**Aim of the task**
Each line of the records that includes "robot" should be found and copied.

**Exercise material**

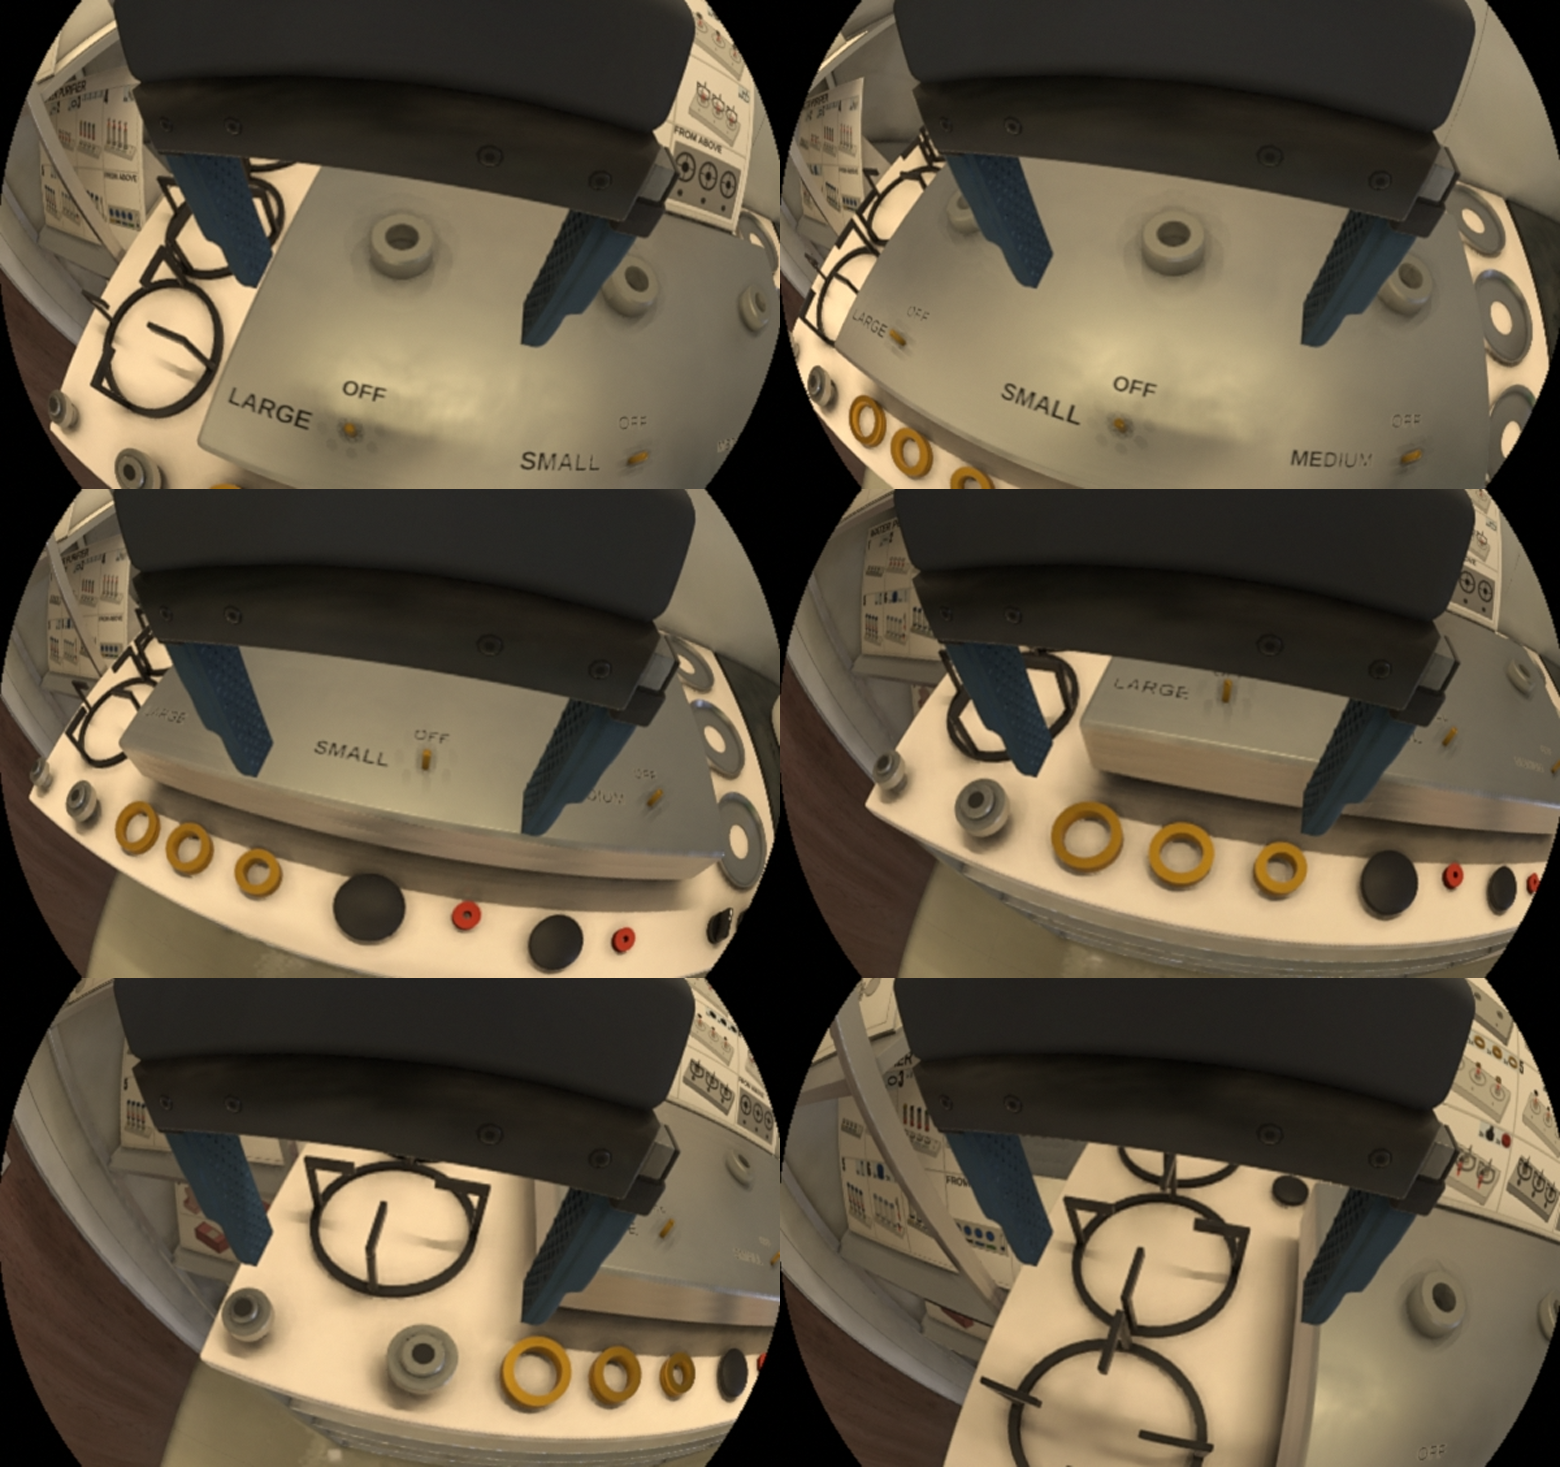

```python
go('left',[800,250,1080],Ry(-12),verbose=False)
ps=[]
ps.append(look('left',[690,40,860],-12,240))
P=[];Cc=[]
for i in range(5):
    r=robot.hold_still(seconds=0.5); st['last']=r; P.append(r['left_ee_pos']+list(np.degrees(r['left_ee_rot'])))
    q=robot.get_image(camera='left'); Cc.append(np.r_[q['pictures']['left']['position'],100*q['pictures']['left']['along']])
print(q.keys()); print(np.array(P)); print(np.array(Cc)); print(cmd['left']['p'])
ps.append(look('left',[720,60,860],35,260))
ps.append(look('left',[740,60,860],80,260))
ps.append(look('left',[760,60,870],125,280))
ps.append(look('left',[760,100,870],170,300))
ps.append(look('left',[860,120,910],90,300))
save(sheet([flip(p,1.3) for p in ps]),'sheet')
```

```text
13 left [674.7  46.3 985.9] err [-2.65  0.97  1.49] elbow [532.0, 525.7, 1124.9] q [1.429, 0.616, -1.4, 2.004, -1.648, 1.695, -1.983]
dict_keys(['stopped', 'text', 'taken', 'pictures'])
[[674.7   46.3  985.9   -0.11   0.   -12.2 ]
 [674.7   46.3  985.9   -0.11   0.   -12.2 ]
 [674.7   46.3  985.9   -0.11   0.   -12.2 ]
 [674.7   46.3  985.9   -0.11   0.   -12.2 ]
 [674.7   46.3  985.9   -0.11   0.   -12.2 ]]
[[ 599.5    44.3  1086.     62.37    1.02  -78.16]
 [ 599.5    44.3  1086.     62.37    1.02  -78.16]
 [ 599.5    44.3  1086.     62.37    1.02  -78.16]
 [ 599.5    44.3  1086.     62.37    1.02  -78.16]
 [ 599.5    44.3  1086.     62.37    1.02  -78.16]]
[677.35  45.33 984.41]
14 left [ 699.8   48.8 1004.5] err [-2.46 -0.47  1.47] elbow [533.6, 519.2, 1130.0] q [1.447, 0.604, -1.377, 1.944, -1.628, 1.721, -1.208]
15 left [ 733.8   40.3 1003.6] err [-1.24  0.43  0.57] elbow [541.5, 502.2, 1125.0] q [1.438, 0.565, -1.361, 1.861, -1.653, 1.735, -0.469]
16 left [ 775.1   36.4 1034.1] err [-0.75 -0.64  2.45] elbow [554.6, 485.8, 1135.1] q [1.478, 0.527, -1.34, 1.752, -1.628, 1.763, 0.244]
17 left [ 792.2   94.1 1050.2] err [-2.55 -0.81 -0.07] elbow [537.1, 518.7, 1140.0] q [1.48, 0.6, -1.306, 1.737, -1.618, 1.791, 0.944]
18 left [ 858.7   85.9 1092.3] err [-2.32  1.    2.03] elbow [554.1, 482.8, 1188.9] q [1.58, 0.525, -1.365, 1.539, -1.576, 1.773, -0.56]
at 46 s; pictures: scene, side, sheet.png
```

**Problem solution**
    r=robot.hold_still(seconds=0.5); st['last']=r; P.append(r['left_ee_pos']+list(np.degrees(r['left_ee_rot'])))
    q=robot.get_image(camera='left'); Cc.append(np.r_[q['pictures']['left']['position'],100*q['pictures']['left']['along']])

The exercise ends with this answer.